Best Practices for Designing Late‑Data Tolerant Pipelines
- Assign timestamps at the source. Use a reliable, monotonic field (e.g., ISO‑8601
event_time) rather than processing‑time metadata. - Start with a modest out‑of‑orderness bound (e.g., 30 s) and monitor late‑event rate before widening it.
- Leverage allowed lateness only when downstream consumers can handle updates (e.g., dashboards that refresh).
- Emit side outputs for truly late data and route them to a durable sink (e.g., Cloud Storage, BigQuery) for later batch reconciliation.
- Use idleness detection for sources that may pause (e.g., IoT devices) to prevent watermarks from stalling.
- Keep window state bounded: combine tumbling windows with session gaps or eviction policies to prune old state.
- Document the lateness policy in your data contracts so downstream teams know the expected completeness guarantees.
Key Takeaways
- Watermarks are the engine’s way of saying “I’ve seen everything up to this event‑time.”
- Allowed lateness lets windows stay open after a watermark, emitting corrected results for moderately late events.
- Side outputs / dead‑letter queues capture events that arrive after the allowed lateness window, preserving them for batch reprocessing.

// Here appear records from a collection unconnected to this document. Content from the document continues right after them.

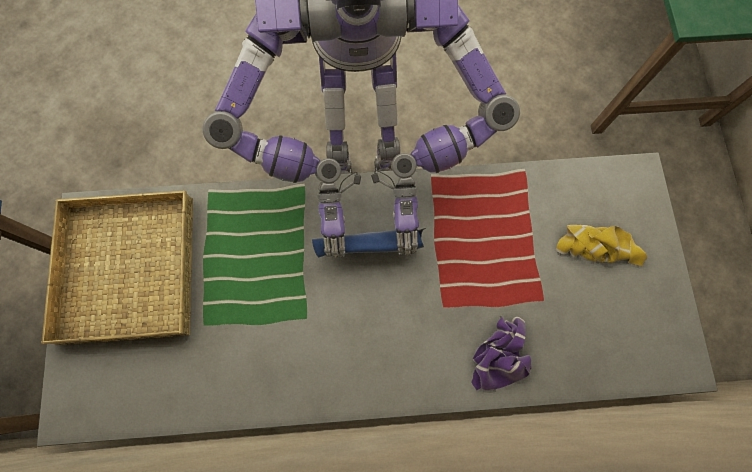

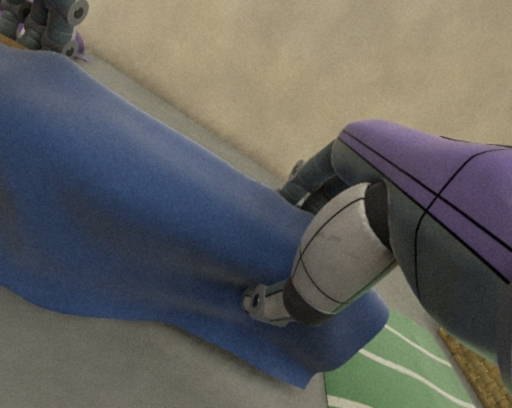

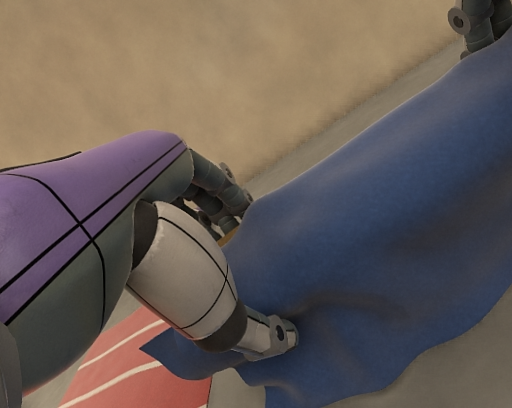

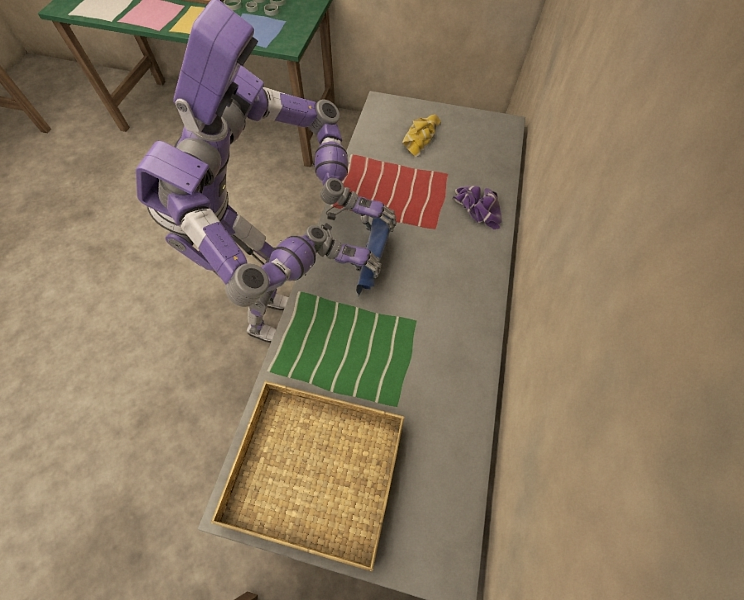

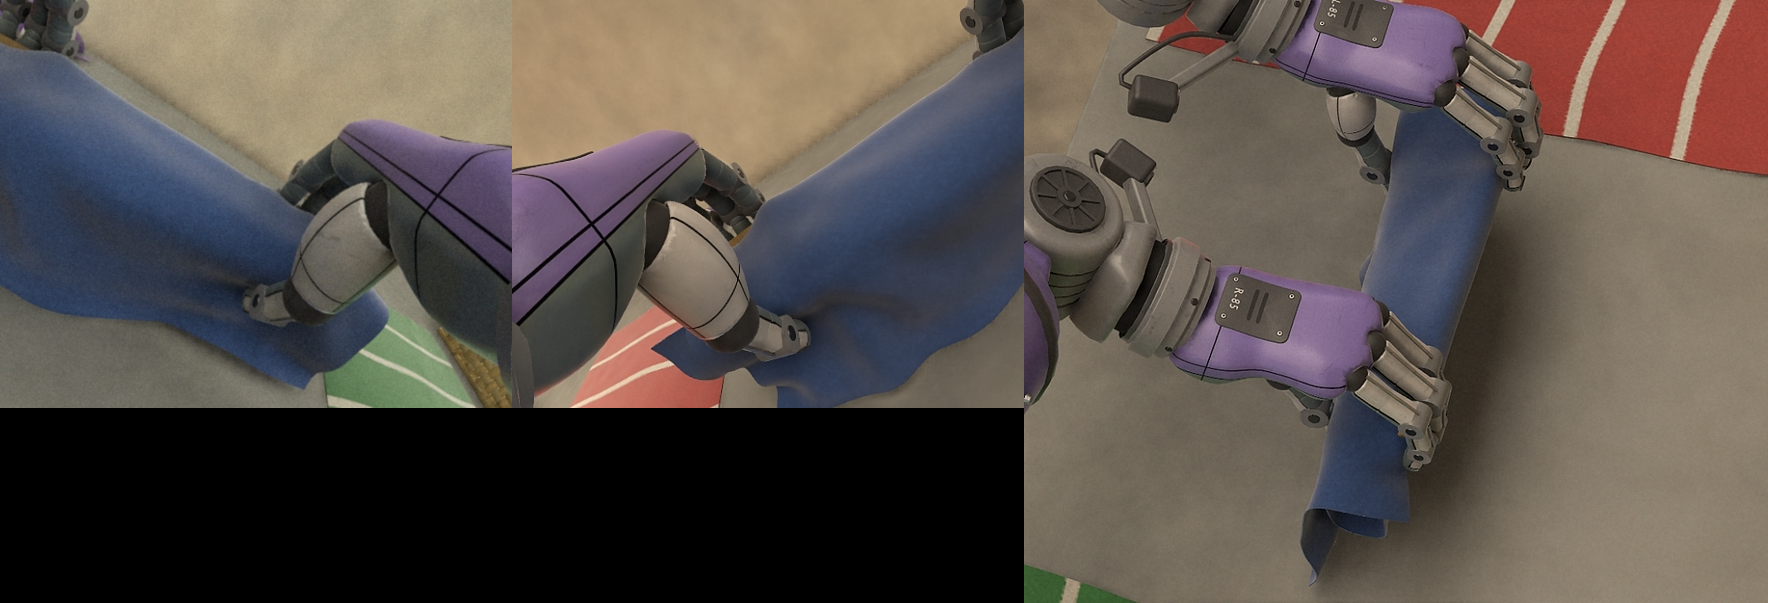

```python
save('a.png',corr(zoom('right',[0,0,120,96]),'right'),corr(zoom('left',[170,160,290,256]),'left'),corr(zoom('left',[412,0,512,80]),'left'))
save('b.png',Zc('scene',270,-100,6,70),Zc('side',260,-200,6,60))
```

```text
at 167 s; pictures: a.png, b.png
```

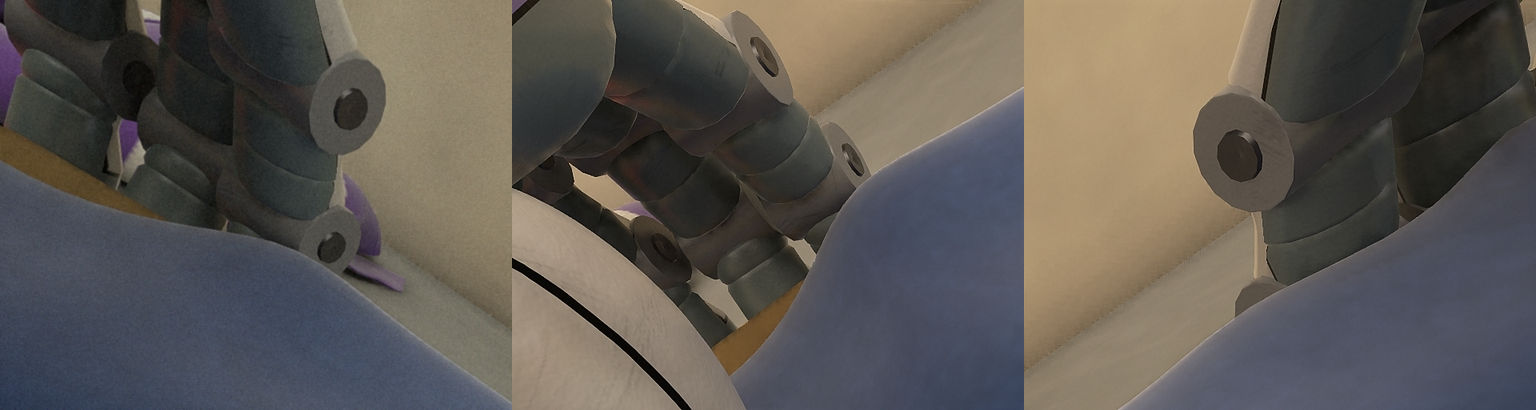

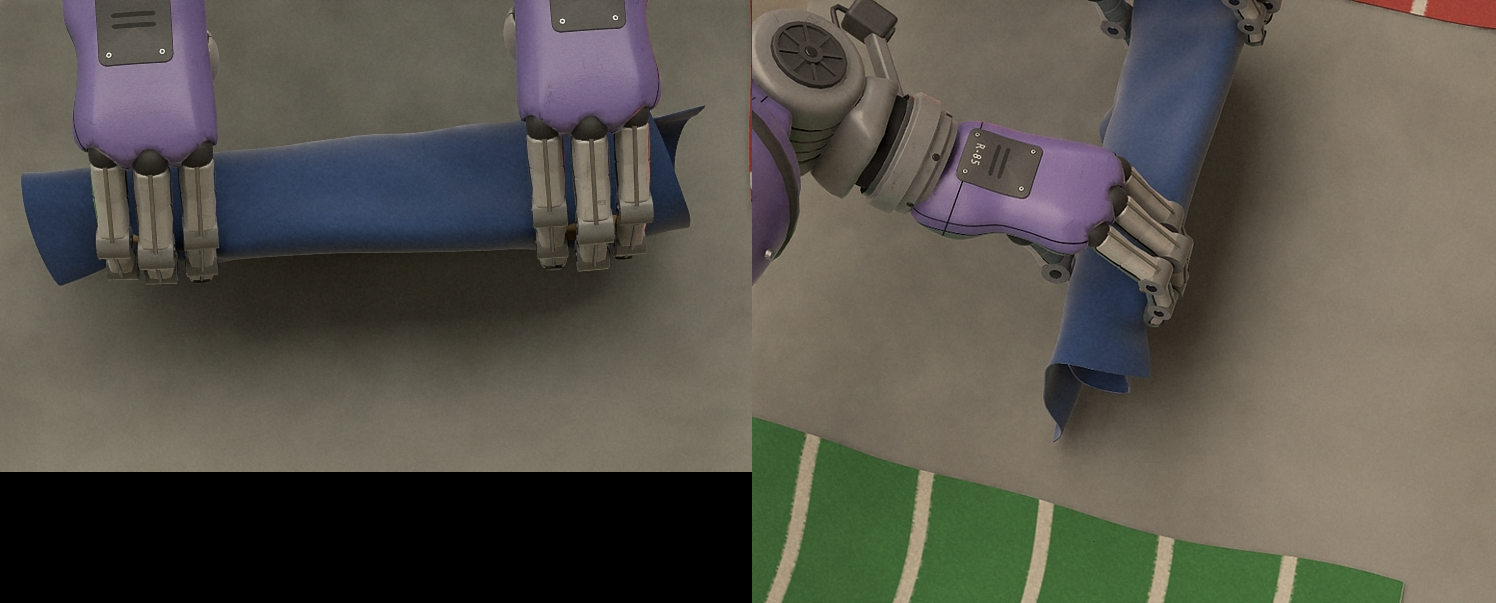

- Each major stream processor (Flink, Beam, Spark, Kafka Streams) exposes these concepts with slightly different APIs and defaults.
- Balancing latency against completeness requires careful choice of out‑of‑orderness bounds, allowed lateness, and monitoring of watermark lag.
- Implement robust monitoring, alerting, and testing to detect and respond to abnormal late‑data patterns before they corrupt analytics.